To Sunny and Taj, I’m sorry.
I’m truly sorry.
Isla x
NOW – MERLEIGH
The knocking at my door has me stopping what I’m doing to see Bohdi standing at the screen. His eyes frantic. I rush over, well, as fast as I can move with my sore leg.
“What’s the matter? Is everything okay?”
“You know how you said you wanted to be a Mother?”
I narrow my eyes, confused, and just as I do I see Sunny and Taj walking up the stairs, hands full of shells, smiles on their handsome little faces. Still, I don’t understand what Bohdi is talking about. What does he mean be a mother? To the boys? I don’t understand.
“You’re not making any sense, Bohdi. What’s going on?”

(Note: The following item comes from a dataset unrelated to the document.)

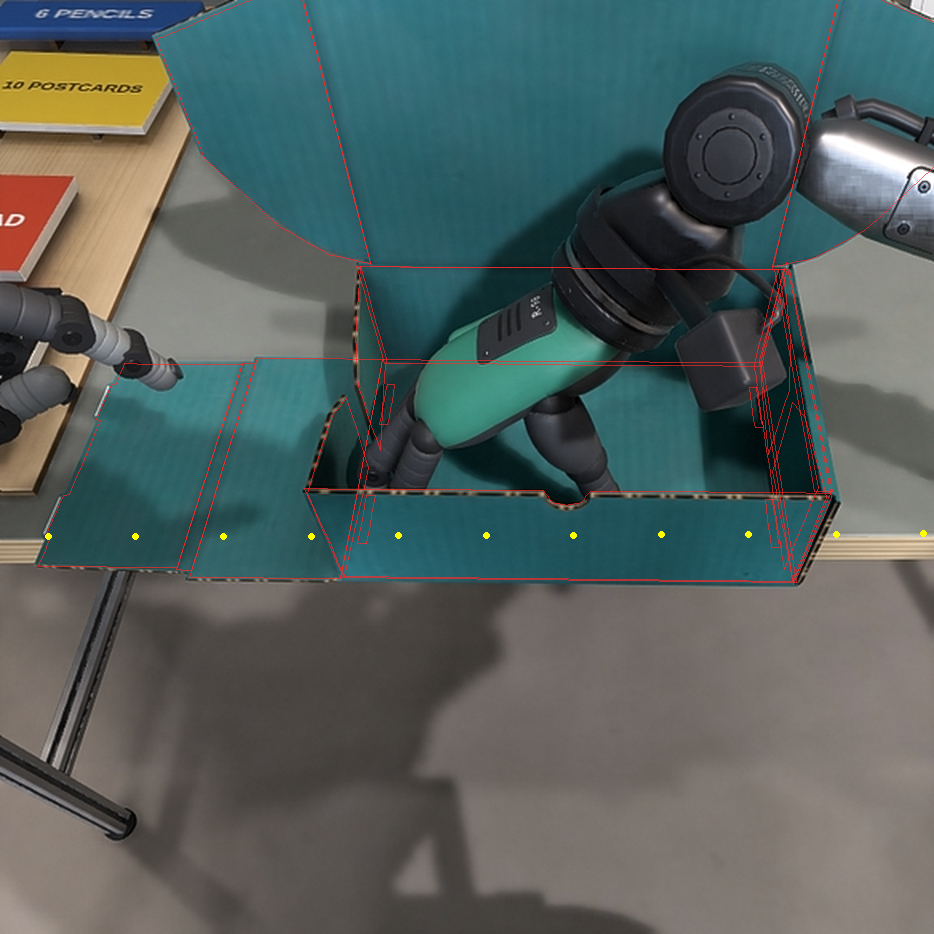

He hands me a note, and with narrowed eyes, I take it and read. What I read has my eyes widening and my heart racing. This can’t be real. Isla wouldn’t just up and leave her children like that...would she? No way, it just doesn’t make any sense. Is she in trouble? What if she is and this is some sort of ploy to get Bohdi to believe she made this choice on her own?
It’s not so far-fetched, is it? I mean, Bohdi upped and left everything and had people believe he was dead. This wouldn’t be so far from that kind of crazy. I narrow my eyes and then Bohdi hands me another stack of papers. “Before you go over theories, have a look at these papers, signed by her and done up by a lawyer. I rang that lawyer, who told me Isla was very calm and insistent on everything, and that she was certainly clear of mind. Trust me, I’ve been over every option, but the truth is that she wanted this. That’s all there is to it.”